REPUBLIKA.CO.ID, JAKARTA -- Wasekjen Partai Golkar, Nurul Arifin, menilai tindakan Bupati Garut, Aceng Fikri, yang melaporkan Mendagri Gamawan Fauzi ke Mabes Polri sebagai bentuk kepanikan serta tidak percaya diri. Menurutnya, lebih baik Mahkamah Agung (MA) yang memutuskan, apakah benar telah terjadi pelanggaran hukum atas tindakannya atau tidak.
‘’Tidak pada tempatnya melaporkan mendagri. Menteri hanya bertugas menjalankan perintah undang-undang yang ada di atasnya,’’ ujar dia, Jumat (28/12).
Sebelumnya, Aceng melaporkan mendagri karena dianggap mengeluarkan pernyataan di berbagai media yang secara langsung telah memengaruhi keputusan DPRD yang kemudian mengeluarkan rekomendasi untuk memecat Aceng sebagai bupati.
DPRD Garut mengusulkan pemecatan Aceng ke MA. Ini lantaran, kader Partai Golkar tersebut dianggap telah melanggar pasal 2 ayat 2 UU Nomor 1/1974 tentang Perkawinan. Pernikahannya dengan Fany Oktora yang hanya berlangsung empat hari menjadi bermasalah, karena tak dicatatkan secara resmi. Masalah lainnya, termasuk Pasal 4 UU Perkawinan yang mengatur bahwa pernikahan kedua kalinya harus seizin pengadilan.
“Rekomendasi pemberhentian itu berdasarkan mekanisme yang diatur dalam UU 32/2004 yang diterjemahkan dalam PP Nomor 6/2005 tentang pemberhentian kepala daerah atau wakilnya.

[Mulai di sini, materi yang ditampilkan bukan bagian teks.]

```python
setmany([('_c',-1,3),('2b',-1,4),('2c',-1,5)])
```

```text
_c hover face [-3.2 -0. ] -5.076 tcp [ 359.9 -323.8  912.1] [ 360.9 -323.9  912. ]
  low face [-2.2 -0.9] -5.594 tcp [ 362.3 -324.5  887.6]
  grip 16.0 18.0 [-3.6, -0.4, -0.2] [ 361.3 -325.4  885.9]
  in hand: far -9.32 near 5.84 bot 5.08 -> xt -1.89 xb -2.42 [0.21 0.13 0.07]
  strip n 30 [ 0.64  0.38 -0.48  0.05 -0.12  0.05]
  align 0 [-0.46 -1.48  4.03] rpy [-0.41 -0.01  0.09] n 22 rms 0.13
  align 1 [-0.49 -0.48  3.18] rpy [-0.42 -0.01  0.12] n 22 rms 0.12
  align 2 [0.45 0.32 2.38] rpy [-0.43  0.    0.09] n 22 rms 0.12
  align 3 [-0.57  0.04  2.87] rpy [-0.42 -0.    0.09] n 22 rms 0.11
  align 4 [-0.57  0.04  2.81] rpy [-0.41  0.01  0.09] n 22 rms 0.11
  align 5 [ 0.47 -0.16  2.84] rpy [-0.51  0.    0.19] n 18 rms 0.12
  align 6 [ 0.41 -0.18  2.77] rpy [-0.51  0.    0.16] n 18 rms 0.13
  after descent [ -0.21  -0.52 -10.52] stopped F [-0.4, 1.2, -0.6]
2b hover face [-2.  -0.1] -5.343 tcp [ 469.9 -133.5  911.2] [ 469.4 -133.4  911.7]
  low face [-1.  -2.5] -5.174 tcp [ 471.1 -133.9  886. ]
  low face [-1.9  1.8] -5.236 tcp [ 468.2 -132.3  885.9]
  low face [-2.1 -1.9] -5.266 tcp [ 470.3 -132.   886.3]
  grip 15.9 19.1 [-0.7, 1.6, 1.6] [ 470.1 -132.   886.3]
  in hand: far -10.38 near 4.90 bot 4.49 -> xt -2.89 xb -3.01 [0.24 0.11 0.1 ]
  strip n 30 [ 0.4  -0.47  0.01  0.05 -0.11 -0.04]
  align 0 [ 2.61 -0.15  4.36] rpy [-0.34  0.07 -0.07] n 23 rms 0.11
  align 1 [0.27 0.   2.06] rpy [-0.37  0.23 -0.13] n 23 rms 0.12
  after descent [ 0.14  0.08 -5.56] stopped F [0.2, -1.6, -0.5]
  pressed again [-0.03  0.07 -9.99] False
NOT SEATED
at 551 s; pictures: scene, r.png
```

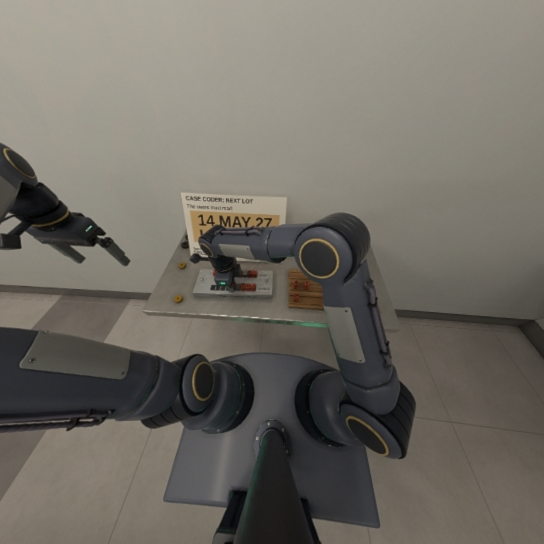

Menurut Nurul, jika semua kepala daerah bermasalah tidak dikenakan efek jera, maka kejadian seperti ini akan berulang terus. ‘’Saya berharap mendagri tetap fokus pada inti masalah dan tidak terganggu dengan hal-hal yang tidak substantif,’’ papar anggota Komisi II DPR tersebut.